So, Stu Goodner died last month; an obituary appeared in last week’s Monitor. His departure was sudden and startling: Doctors discovered an aggressive brain tumor in late March, and Stu had a brief time in Kansas City with his family before passing peacefully at the age of 64.
This was, of course, calamitous for those who loved Stu. But it also marked a major loss for Boulder and Jefferson County. Stu and his wife Lisa came here in 2020. What they did in the five years since was remarkable, and I’d like to try to explain why, what we can learn from their example — and how we might respond to his death.
Stu teemed with ideas. Schemes for fixing up the church, getting more people involved in GOP politics, bringing family-friendly activities to Main Street. “I always joked,” Lisa told me recently, “that being in his mind would be a scary place, because it was constantly in motion.”
But unlike many of us, Stu actually put his ideas into action. Until his cancer was discovered, he was a deacon at Boulder’s Life Church; vice president of the Jefferson Local Development Corporation (JLDC); board member of Jeffco Foodshare, our local food bank; and chair of the Jefferson County Republican Central Committee.
Wherever he went, Lisa was his co-conspirator. At Life Church, they bought a sound system and picnic tables. They reenergized and expanded the county Republicans’ annual Fall Harvest Festival. At the JLDC, Stu, a longtime finance executive, became President Keith Foley’s key advisor as the group re-vamped its board and strategy.
“He came in and his persona — his spirit, the way his candle was lit, I thought he was much younger,” said Foley. “He had that drive and spirit that you wanted to be around.”
In 2023, the Goodners bought a block of buildings on Boulder’s Main Street that had been owned by Mayor Rusty Giulio. Lisa worried that Stu’s ambition was larger than their wallets: The structures were a bit creaky — most had been semi-vacant for some time — and needed a roof.
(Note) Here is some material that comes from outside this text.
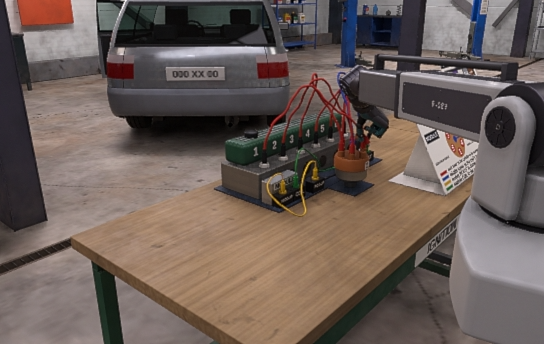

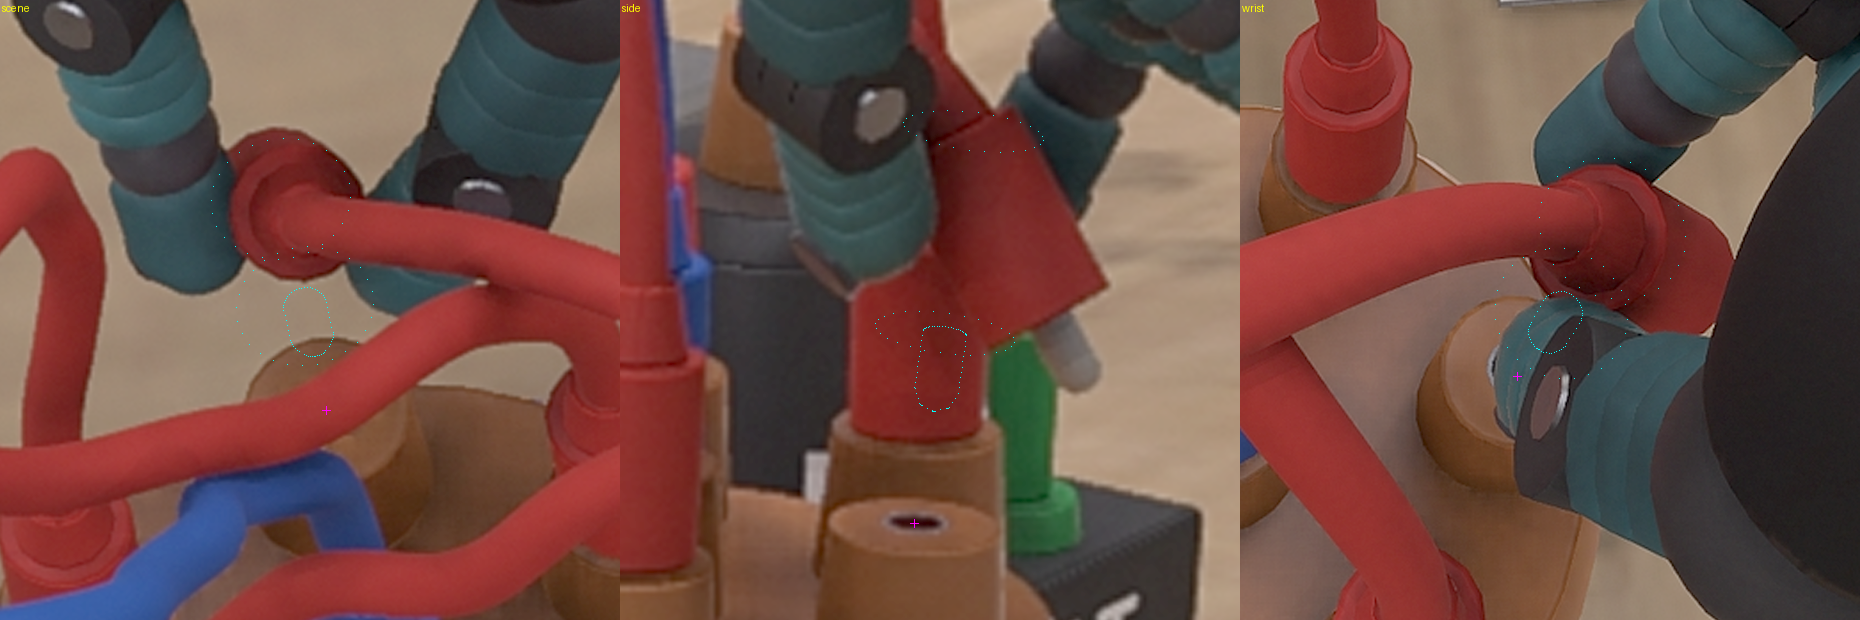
But Stu envisioned great things: A Mexican restaurant in the old pizza joint; barbecue and a dance hall in a former auto shop; and electric vehicle charging stations out front.
When most people arrive in a new place, they hang back at first, getting the lay of the land and figuring out where they might fit in. But impatience was in Stu’s DNA: His grandparents had been Baptist missionaries, with his mother cast in the same mold. In Boulder, Stu discovered a mission of his own.
“We consider ourselves community investors,” he told The Monitor at the time. “We really want to make [Boulder] a place people want to come to. There just needs to be some things for people to do.”
So it was: Stu saw needs and was driven, as entrepreneurs are, to fill them. He seemed incapable of saying no – driven by generosity, impatience, and a sense of the greater good. Duane Weinmeister told me that Stu and Lisa acted as they did “to honor God. That was the base motivation. They wanted to see good happen in the lives of people around them.”
Weinmeister is the pastor at Life Church, so his bias is to see God’s hand in everything. But this is what everyone says about Stu and Lisa. “Everything they did was not for themselves, it was to better the community around them,” said Dan Johnson, another member of the Republican Central Committee.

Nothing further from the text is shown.